Praised by Joshua Kosman of the San Francisco Chronicle for her “elegance and verve,” pianist Elizabeth Dorman enjoys performing music both new and old as a soloist and chamber musician. A finalist of the 2018 Leipzig International Bach Competition, Elizabeth has been widely recognized as a leading performer for her inquisitive interpretations of Bach’s music on the modern piano.
Elizabeth has appeared as soloist with orchestras including the Louisville Orchestra, the Leipzig Mendelssohn Chamber Orchestra, the San Francisco Symphony Youth Orchestra, Symphony Parnassus, as a soloist for interdisciplinary projects at New World Symphony, and will appear as a soloist with the Santa Rosa Symphony later this season. She has been presented as a soloist and chamber musician at venues including the Kennedy Center, Davies Symphony Hall, Herbst Theater, Merkin Hall, Carnegie’s Weill Hall, Leipzig’s Hochschule für Musik, and her live solo performances have been nationally broadcast on NPR and public radio. She has appeared at festivals including Tanglewood, Britt, Sarasota, Aspen, Toronto Summer Music, Icicle Creek, and Banff Centre.
Working with the Bridge Arts Ensemble, Stony Brook University, and the Ross McKee Foundation, Elizabeth has produced concerts, lectures, and workshops for music students and was honored with the Father Merlet Award from Pro Musicis for her work training high school music students in community engagement.

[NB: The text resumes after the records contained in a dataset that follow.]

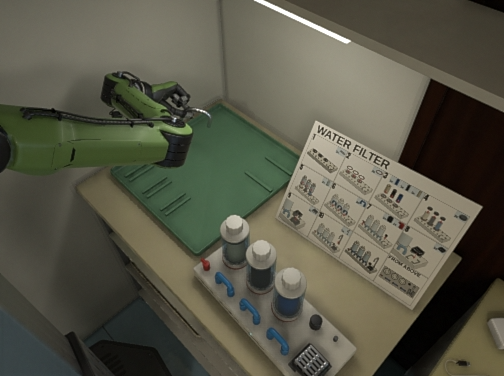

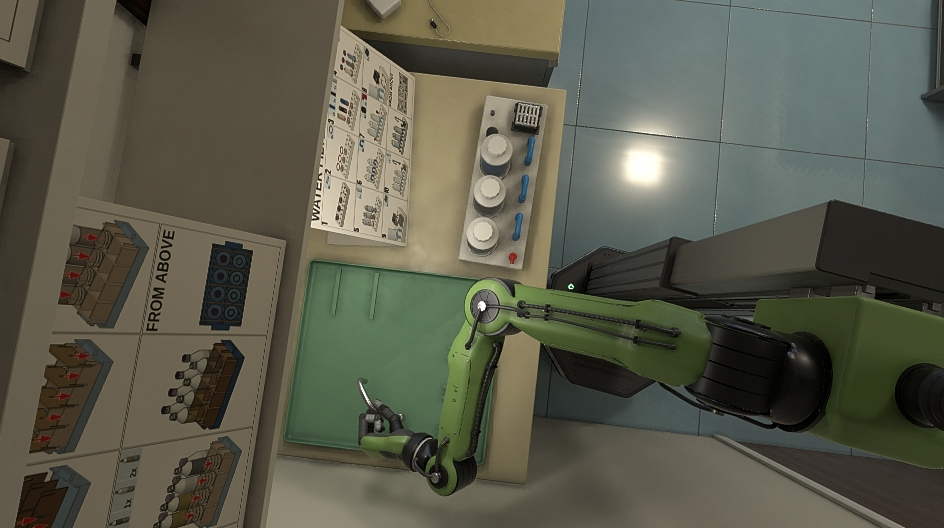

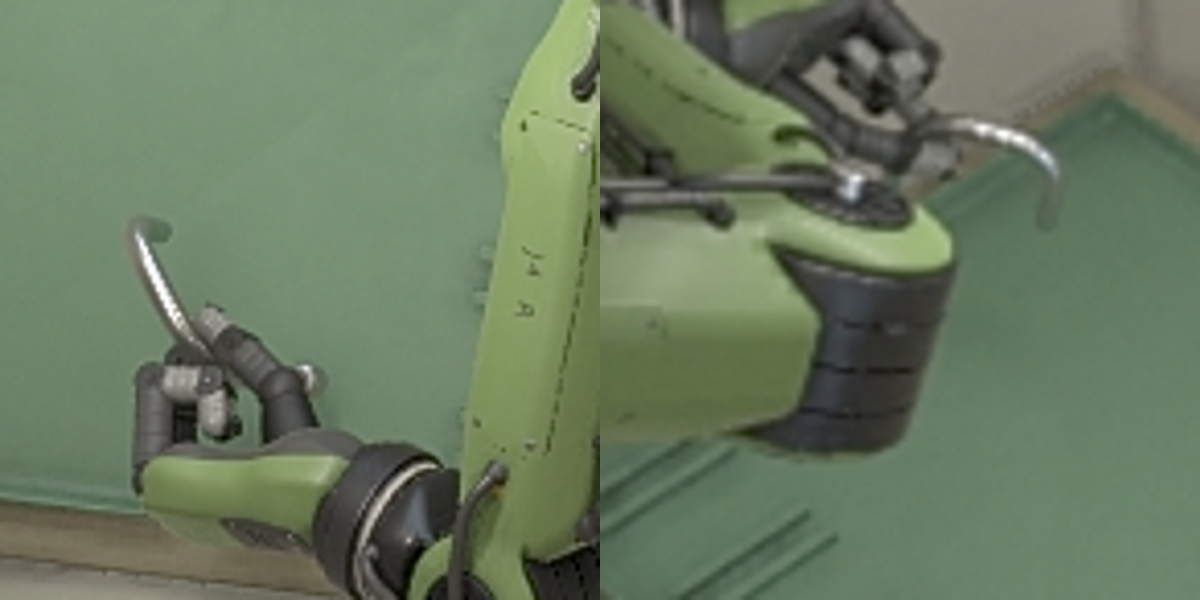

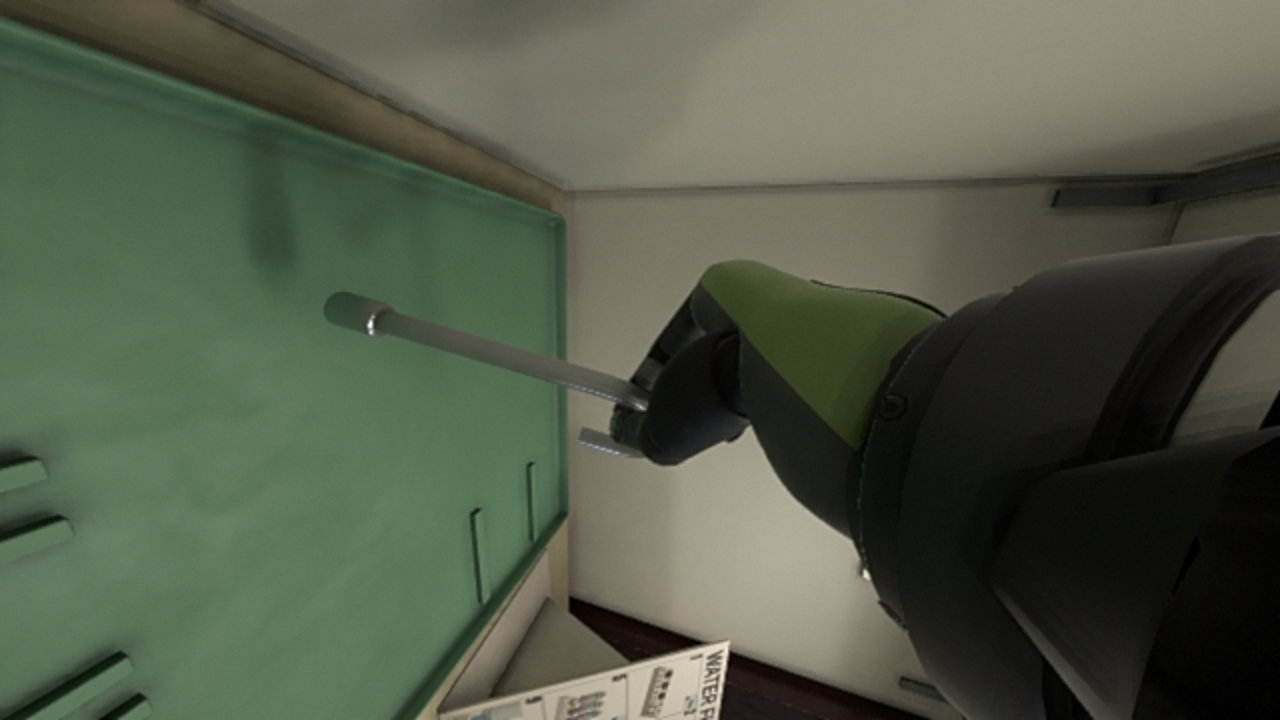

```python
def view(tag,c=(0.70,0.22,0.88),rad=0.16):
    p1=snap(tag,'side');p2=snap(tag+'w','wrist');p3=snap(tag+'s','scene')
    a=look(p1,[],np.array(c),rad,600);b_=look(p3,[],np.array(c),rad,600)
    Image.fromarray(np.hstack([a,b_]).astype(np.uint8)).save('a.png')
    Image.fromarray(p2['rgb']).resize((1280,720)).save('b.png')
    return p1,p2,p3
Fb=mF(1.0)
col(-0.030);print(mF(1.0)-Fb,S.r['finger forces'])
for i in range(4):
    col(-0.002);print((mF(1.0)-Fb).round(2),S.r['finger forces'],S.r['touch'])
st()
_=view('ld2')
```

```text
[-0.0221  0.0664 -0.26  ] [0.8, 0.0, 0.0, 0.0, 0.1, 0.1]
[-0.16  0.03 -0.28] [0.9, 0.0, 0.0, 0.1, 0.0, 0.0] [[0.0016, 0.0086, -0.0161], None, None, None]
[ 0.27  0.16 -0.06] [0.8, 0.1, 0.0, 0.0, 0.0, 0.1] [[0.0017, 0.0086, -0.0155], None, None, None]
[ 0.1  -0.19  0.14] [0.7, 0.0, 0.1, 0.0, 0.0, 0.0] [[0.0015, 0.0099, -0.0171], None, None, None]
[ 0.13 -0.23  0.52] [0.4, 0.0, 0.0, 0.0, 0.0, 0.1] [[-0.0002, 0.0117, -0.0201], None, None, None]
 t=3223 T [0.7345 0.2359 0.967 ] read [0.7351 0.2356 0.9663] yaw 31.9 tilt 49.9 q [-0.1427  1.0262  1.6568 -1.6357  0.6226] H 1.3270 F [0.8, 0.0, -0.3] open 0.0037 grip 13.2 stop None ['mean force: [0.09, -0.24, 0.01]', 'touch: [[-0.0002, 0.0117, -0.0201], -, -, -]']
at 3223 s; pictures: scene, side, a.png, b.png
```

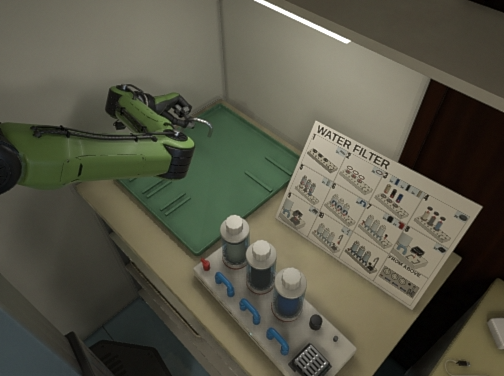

A native of San Francisco, Elizabeth began her training in piano and double bass at the San Francisco Conservatory of Music under Paul Hersh and Stephen Tramontozzi. She was awarded a Doctor of Musical Arts from Stony Brook University where she studied with Gilbert Kalish. Other important mentors in her musical development include Robert Levin, the Emerson String Quartet, Christina Dahl, Wu Han, Mark Sokol, Emmanuel Ax, and Arthur Haas.